Media Mention
Bloomberg Law Interviews Pera on Growing Market of Alternative Business Structures
Published: Sep 2, 2025

Adams & Reese Partner Lucian Pera was interviewed by Bloomberg Law in the article, “Fortress Law Firm Investment Signals Shift in Legal Industry.”
The article discusses how Fortress Investment Group’s economic stake in a Phoenix personal injury law firm continues a growing market of Alternative Business Structures, also known as ABS. These are organizational business models that allow non-lawyers and non-law firms to own or invest in law firms, which can increase access to capital, promote innovation, and allow for multidisciplinary services under one roof.
“It’s not a surprise to me at all that the big investors would find ABS’ to be a field they would want to put some money in,” said Pera, one of the nation’s leading legal ethics practitioners who consults with businesses forming alternative business structures and management service organizations. “What I’m hearing from investors is that there is a growing interest in the legal space and they are exploring all kinds of ways to put their funds at work.”
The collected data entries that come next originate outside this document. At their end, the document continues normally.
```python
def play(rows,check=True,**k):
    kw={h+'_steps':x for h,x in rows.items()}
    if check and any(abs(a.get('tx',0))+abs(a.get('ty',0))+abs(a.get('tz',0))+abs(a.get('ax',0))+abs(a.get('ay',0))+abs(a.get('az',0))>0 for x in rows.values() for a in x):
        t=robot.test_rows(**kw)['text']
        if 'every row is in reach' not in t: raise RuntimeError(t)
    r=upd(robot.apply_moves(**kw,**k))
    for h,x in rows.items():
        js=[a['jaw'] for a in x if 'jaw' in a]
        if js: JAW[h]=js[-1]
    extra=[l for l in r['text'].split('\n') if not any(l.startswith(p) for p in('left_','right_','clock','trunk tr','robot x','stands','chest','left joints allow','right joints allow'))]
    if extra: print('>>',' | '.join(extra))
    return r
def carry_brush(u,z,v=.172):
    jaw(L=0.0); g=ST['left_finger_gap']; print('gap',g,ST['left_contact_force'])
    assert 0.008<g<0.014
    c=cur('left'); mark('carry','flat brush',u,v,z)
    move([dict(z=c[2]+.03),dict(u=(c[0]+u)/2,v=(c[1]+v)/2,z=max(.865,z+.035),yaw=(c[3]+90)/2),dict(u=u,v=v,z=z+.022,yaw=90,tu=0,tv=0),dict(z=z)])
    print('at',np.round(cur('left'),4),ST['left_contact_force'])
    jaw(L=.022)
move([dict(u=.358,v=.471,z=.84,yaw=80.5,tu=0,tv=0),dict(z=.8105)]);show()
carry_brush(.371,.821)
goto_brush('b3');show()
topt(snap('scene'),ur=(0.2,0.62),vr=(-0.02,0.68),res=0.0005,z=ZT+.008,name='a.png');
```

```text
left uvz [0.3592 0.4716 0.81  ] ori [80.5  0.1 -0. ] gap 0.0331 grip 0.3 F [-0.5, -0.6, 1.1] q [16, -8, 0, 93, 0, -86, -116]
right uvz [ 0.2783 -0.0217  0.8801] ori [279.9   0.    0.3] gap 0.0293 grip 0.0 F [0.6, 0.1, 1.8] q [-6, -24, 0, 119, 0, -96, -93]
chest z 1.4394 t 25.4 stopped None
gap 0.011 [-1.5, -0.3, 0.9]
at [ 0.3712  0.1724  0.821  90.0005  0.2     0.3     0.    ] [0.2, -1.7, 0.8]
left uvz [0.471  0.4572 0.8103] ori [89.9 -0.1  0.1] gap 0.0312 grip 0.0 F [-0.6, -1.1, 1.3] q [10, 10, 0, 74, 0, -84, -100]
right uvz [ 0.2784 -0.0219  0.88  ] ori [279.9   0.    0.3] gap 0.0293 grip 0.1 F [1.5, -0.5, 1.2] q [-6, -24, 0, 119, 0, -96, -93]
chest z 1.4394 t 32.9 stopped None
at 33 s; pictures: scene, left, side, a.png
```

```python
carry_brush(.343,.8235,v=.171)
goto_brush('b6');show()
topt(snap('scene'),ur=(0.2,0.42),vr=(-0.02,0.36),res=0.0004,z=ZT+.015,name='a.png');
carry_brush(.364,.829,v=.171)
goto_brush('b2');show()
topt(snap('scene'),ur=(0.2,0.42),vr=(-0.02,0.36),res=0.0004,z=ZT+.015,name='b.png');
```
Fortress Investment Group has a 20% economic interest in Arizona-based Esquire Law, which focuses on representing individual clients injured in car accidents. Also, recently, litigation funder Burford Capital said it’s looking to invest more directly in firms, including possibly through Arizona’s alternative business structures program.
These investment managers and litigation funders are targeting Arizona and other states that have loosened restrictions on non-lawyers owning firms,and others, Bloomberg Law reports, are seeking workarounds through management service organizations (MSOs), which split the legal side of firms from the back offices to allow outside investment.
Pera told Bloomberg Law that the ABS and MSO routes give investors more skin in the game and a direct piece of the profits, and investors in a state such as Arizona may help a law firm in the state acquire cases across the country and then refer the matters to lawyers in other jurisdictions and split the fees.
“The whole range of the legal space of lawyers and people who work in the legal space has had this expansion of its imagination about what’s possible because of a number of developments slowly, gradually as a result over the last several years because of the ABS program,” said Pera.
In June, Puerto Rico's high court allowed non-lawyer investment in law firms in order to spur economic development in the territory. Arizona, the only state that has done away with the ABA rule, in 2020, now has over 100 law firms that are open to outside investors with large companies like KPMG and Rocket Lawyer now owning law firms in the state outright.
Traditionally, law firms have operated as partnerships among attorneys, where equity partners own shares in the firm and help manage it. Ethically, ABA Model Rule 5.4(d) largely prevents nonlawyers from owning law firms or from having the right to control the professional judgment of a lawyer. But as a workaround, law firms can set themselves up as two corporate entities, Pera said. One is the law firm itself, composed exclusively of lawyers and owned only by lawyers. The second is the service organization, which can be owned by anyone and acts as a vendor for the law firm. It is essentially the back office, taking care of all non-lawyer tasks, including marketing, accounting, human resources, real estate leases, and employing paralegals. The two corporate entities enter into a long-term contract.
According to Pera, no state bars have issued ethics opinions that expressly bless the MSO model, but no court or regulator has found a problem with it, either.
Recently, Pera published “The Playbook: How to Extend the Reach of an Arizona ABS Law Firm to the Entire United States,” in which he provides a practical survey of tools and models now used by innovators to deliver legal services and extend the reach of ABSs.
At Adams & Reese, Pera is a Partner in the national law firm’s Memphis office. For more than 30 years and licensed in Tennessee and Arizona, Pera has practiced in commercial litigation, media law, legal ethics, and lawyer regulation – advising lawyers, law firms, and businesses on legal ethics, compliance, risk management, and innovative legal service models. Within that practice, Pera counsels clients on whether an ABS fits their business model to deliver legal services, and the geographic reach of an ABS under current law.